By Erin Beck
Two Shinnston middle-school students are among the winners of the fourth annual Almost Heaven Governor’s Art Exhibition, state officials announced last week.
The contest was designed “to showcase student creativity and the arts,” according to a news release. This year’s theme was: “What does America’s newest national park – the New River Gorge National Park & Preserve – mean to you?” Winners’ artwork will be featured on postcards for the Department of Tourism.
Peyton Hamrick, a seventh-grade student at Lincoln Middle School, won second place in the middle-school division with “Bridge Over the Mountains.”
Raley Cochran, a sixth-grade student at Lincoln Middle School, won third place in the middle-school division with “Winter at New River Gorge.”
First, second, and third-place winners in three divisions, elementary school, middle school, and high school, will receive Blick Art Materials gift cards in the amounts of $100, $50, and $25, respectively.

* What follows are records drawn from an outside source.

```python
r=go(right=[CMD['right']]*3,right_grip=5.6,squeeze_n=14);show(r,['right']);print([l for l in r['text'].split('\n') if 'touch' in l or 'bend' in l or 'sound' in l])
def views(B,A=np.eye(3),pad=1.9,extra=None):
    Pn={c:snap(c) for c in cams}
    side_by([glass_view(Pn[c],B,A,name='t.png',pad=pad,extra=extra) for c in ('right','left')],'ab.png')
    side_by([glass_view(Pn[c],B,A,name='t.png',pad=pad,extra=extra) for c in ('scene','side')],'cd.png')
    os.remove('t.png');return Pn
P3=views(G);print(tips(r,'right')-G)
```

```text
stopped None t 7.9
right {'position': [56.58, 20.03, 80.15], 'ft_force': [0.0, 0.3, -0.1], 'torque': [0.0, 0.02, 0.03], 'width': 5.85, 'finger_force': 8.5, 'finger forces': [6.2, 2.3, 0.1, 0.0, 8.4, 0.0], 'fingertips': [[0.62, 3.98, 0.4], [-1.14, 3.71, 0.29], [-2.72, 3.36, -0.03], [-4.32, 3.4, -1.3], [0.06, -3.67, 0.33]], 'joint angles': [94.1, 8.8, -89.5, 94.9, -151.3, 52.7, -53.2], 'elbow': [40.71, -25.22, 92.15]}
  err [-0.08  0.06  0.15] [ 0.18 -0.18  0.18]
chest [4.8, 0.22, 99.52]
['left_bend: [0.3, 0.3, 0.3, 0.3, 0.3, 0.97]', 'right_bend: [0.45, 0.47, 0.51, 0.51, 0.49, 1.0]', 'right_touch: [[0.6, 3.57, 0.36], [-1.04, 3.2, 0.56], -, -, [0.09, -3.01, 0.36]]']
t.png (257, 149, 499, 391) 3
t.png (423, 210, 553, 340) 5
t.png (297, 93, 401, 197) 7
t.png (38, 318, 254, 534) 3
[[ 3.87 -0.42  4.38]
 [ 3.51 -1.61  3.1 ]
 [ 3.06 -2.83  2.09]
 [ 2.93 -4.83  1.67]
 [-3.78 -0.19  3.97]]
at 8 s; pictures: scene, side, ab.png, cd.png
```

Peyton used a tool on scratch paper to create shadows and depth in a scenic, black-and-white piece, featuring the historic New River Gorge Bridge and surrounding mountains, skyline, and the New River. Peyton said the drawing “signifies the beauty of the state that I call home.”
“I like art because I get to express myself through creativity,” she said.
Peyton said she felt proud and excited to win second place, and she planned to practice more art with the new supplies.
Raley used watercolor to create an imaginative version of the same recognizable landmark, the New River Gorge.
“I wanted to capture the beauty of the New River Gorge in winter,” she said.
Raley was shocked and excited to have won third place.
She said she’s loved art since she was little, so she would have continued creating it even without the recognition of her talent.
“I like art because it does not always have to be perfect, like in my painting of the bridge, I made the snow purple,” she said. “It is also very fun and exciting.”
Submitting student artwork to the contest was optional for teachers. But Beth Roselius, who started teaching art at Lincoln Middle School this year, said she typically enters her students in as many contests as she can. She hopes winning helps them feel confident in their abilities.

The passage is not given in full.